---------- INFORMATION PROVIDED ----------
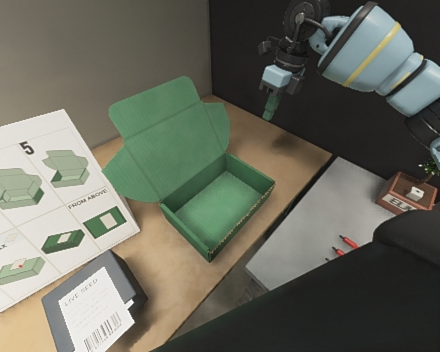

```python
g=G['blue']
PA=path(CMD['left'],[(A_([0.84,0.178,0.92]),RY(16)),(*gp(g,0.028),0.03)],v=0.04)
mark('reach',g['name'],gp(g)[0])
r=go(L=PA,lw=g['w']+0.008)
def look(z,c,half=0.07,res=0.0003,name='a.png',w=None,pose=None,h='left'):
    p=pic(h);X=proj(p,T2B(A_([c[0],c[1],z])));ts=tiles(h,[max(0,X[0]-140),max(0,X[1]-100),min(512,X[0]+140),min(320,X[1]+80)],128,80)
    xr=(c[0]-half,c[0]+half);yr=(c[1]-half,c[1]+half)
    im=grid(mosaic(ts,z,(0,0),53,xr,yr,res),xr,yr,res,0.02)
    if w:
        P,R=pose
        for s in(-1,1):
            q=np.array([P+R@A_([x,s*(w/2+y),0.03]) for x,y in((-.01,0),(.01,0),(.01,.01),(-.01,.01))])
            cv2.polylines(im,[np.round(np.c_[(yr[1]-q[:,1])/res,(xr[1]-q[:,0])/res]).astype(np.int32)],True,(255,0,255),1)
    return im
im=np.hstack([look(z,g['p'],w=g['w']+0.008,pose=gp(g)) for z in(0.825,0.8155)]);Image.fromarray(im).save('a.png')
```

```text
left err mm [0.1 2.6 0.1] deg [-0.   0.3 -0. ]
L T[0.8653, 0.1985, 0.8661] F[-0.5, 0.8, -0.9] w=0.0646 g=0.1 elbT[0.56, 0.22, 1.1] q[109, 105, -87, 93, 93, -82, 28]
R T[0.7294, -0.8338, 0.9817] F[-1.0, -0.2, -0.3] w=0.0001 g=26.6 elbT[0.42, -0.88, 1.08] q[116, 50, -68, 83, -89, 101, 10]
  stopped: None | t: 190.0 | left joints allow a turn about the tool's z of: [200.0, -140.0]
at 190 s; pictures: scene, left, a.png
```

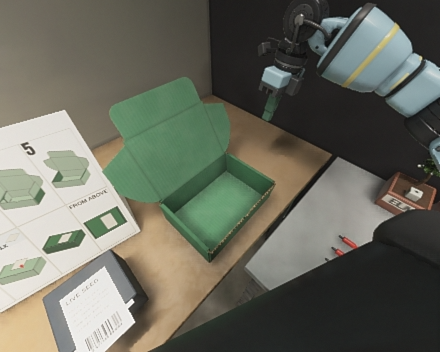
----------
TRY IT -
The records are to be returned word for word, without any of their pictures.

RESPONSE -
```python
g=G['blue']
PA=path(CMD['left'],[(A_([0.84,0.178,0.92]),RY(16)),(*gp(g,0.028),0.03)],v=0.04)
mark('reach',g['name'],gp(g)[0])
r=go(L=PA,lw=g['w']+0.008)
def look(z,c,half=0.07,res=0.0003,name='a.png',w=None,pose=None,h='left'):
    p=pic(h);X=proj(p,T2B(A_([c[0],c[1],z])));ts=tiles(h,[max(0,X[0]-140),max(0,X[1]-100),min(512,X[0]+140),min(320,X[1]+80)],128,80)
    xr=(c[0]-half,c[0]+half);yr=(c[1]-half,c[1]+half)
    im=grid(mosaic(ts,z,(0,0),53,xr,yr,res),xr,yr,res,0.02)
    if w:
        P,R=pose
        for s in(-1,1):
            q=np.array([P+R@A_([x,s*(w/2+y),0.03]) for x,y in((-.01,0),(.01,0),(.01,.01),(-.01,.01))])
            cv2.polylines(im,[np.round(np.c_[(yr[1]-q[:,1])/res,(xr[1]-q[:,0])/res]).astype(np.int32)],True,(255,0,255),1)
    return im
im=np.hstack([look(z,g['p'],w=g['w']+0.008,pose=gp(g)) for z in(0.825,0.8155)]);Image.fromarray(im).save('a.png')
```

```text
left err mm [0.1 2.6 0.1] deg [-0.   0.3 -0. ]
L T[0.8653, 0.1985, 0.8661] F[-0.5, 0.8, -0.9] w=0.0646 g=0.1 elbT[0.56, 0.22, 1.1] q[109, 105, -87, 93, 93, -82, 28]
R T[0.7294, -0.8338, 0.9817] F[-1.0, -0.2, -0.3] w=0.0001 g=26.6 elbT[0.42, -0.88, 1.08] q[116, 50, -68, 83, -89, 101, 10]
  stopped: None | t: 190.0 | left joints allow a turn about the tool's z of: [200.0, -140.0]
at 190 s; pictures: scene, left, a.png
```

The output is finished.